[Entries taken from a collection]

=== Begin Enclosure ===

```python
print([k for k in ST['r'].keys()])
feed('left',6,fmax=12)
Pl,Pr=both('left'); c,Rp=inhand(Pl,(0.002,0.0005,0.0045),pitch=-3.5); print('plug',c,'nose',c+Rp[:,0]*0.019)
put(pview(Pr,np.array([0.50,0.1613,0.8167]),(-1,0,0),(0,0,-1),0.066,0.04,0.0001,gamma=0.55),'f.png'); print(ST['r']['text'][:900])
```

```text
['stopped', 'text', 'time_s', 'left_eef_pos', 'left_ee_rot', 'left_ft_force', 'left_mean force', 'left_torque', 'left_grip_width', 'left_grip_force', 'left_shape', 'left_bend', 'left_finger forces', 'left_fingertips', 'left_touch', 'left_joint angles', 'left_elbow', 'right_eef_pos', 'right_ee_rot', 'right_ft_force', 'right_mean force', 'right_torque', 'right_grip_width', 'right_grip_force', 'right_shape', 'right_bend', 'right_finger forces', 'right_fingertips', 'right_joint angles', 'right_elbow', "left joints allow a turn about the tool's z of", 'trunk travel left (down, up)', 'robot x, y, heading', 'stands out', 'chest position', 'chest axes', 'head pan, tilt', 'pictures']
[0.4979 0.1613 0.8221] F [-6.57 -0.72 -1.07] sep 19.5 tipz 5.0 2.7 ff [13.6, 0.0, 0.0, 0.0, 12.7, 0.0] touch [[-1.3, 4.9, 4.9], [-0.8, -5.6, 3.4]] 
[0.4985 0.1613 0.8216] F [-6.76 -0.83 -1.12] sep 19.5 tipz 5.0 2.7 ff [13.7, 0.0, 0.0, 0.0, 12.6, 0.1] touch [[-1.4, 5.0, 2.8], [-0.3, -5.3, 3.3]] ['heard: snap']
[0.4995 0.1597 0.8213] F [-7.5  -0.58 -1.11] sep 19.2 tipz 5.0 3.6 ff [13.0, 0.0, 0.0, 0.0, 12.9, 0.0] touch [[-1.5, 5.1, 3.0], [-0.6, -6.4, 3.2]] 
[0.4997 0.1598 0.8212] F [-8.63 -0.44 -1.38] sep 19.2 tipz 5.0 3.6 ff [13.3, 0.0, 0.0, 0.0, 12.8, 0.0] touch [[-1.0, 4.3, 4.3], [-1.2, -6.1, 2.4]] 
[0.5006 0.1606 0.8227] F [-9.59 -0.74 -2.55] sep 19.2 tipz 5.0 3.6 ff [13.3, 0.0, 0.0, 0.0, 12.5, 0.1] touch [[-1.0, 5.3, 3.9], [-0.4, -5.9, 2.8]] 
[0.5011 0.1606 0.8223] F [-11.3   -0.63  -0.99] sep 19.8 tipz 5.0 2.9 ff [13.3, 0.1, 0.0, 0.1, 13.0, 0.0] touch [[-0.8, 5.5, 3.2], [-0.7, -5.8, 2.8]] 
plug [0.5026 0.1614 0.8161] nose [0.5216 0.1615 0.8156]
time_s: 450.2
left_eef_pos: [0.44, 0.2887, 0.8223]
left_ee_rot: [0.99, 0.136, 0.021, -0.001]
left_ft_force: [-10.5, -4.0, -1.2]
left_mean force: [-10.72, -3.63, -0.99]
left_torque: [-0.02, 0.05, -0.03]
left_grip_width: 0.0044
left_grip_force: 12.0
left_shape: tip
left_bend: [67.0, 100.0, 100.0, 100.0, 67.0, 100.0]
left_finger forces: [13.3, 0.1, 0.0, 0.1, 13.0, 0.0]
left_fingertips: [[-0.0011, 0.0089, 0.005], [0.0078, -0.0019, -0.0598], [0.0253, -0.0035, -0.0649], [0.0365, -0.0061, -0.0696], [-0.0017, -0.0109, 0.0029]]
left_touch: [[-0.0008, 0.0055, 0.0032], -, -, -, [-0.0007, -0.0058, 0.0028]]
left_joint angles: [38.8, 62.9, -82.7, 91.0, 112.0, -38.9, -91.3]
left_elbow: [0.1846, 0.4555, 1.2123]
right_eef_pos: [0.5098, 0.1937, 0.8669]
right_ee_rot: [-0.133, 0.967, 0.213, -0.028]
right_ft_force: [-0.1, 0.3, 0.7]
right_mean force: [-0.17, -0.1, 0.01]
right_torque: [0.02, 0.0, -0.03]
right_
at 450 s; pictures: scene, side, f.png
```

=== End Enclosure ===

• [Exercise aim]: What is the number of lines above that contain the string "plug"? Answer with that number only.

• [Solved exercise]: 2